In the patient-based analysis, PET/CT and wbMRI revealed comparable sensitivity and accuracy for the classification of the whether the patient had metastasis or not (Table 3). When looking at the patient-based analysis regarding metastatic involvement of different organs, the diagnostic accuracy of PET/CT was significantly higher for bone and lymph node metastases. In contrast to the lesion-based analysis, the diagnostic accuracy of PET/CT and MRI were comparable for lung and liver metastases in the patient-based analysis. The discrepant results in the lesion- and patient-based analyses emphasize the influence of the evaluation scheme on the study results when comparing the diagnostic performance of imaging modalities in the staging of oncologic patients.
The patient-based analysis is most important for the initial work-up of patients with NET when the categorization has to be made on whether there are metastases present or not. However, once the patient’s status is categorized as metastatic, the diagnostic work-up has to move a step further. Then, it is required to accurately assess the number and localization of metastases so that the best individual treatment plan for each patient can be defined. Once in this phase of the diagnostic work-up, a patient-based comparison might no longer suffice to find the best staging modality.

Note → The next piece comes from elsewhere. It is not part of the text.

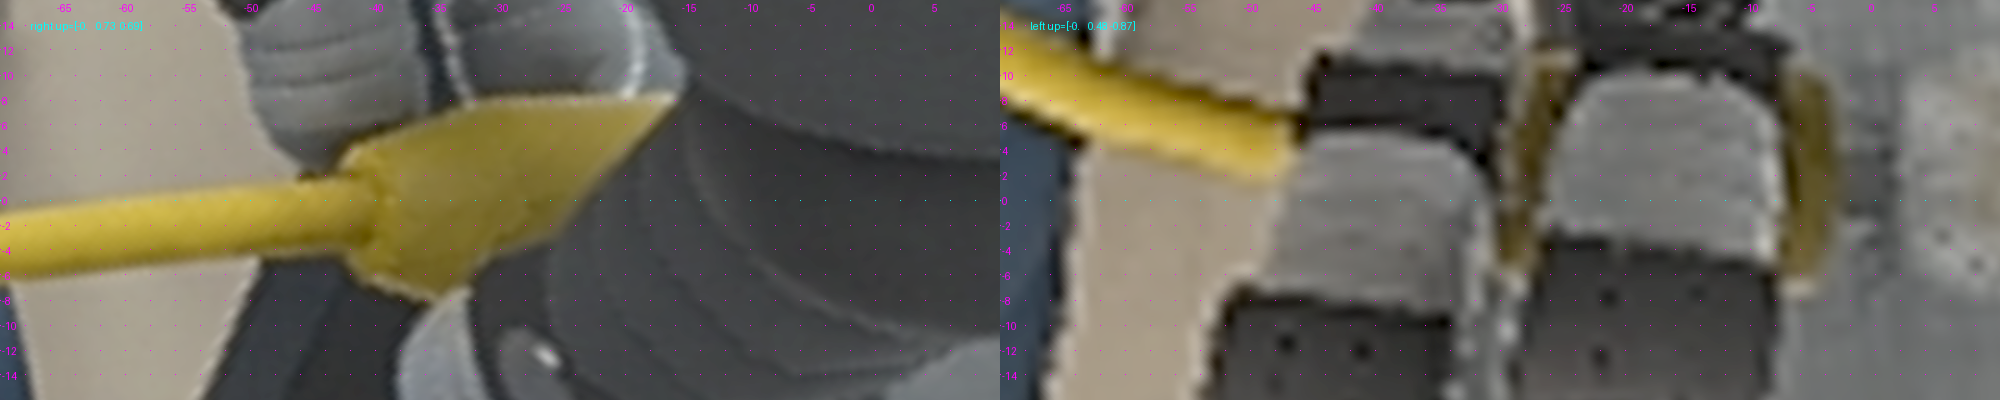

In general, the most important staging factor that influences the clinical management is resectability. Thus, in most cases, the presence or absence of organ metastases is crucial and this can mostly be described based on patient/organ status (metastatic or not) rather than on lesion counts. However, in selected cases with limited disease extent, the number and even the distribution pattern of lesions per organ are used to decide on resectability. In these cases, lesion-based comparison of imaging modalities is more important. Therefore, interpretation of the study results needs to be done with respect to the precise clinical question.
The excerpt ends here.